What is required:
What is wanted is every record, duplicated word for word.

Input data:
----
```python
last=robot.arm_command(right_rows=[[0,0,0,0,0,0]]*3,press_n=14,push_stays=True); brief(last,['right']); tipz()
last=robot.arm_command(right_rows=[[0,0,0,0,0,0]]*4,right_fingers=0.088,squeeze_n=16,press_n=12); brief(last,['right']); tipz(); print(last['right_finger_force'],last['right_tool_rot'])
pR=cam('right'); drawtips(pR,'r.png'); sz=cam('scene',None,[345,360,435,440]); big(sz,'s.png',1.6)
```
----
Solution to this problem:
```python
last=robot.arm_command(right_rows=[[0,0,0,0,0,0]]*3,press_n=14,push_stays=True); brief(last,['right']); tipz()
last=robot.arm_command(right_rows=[[0,0,0,0,0,0]]*4,right_fingers=0.088,squeeze_n=16,press_n=12); brief(last,['right']); tipz(); print(last['right_finger_force'],last['right_tool_rot'])
pR=cam('right'); drawtips(pR,'r.png'); sz=cam('scene',None,[345,360,435,440]); big(sz,'s.png',1.6)
```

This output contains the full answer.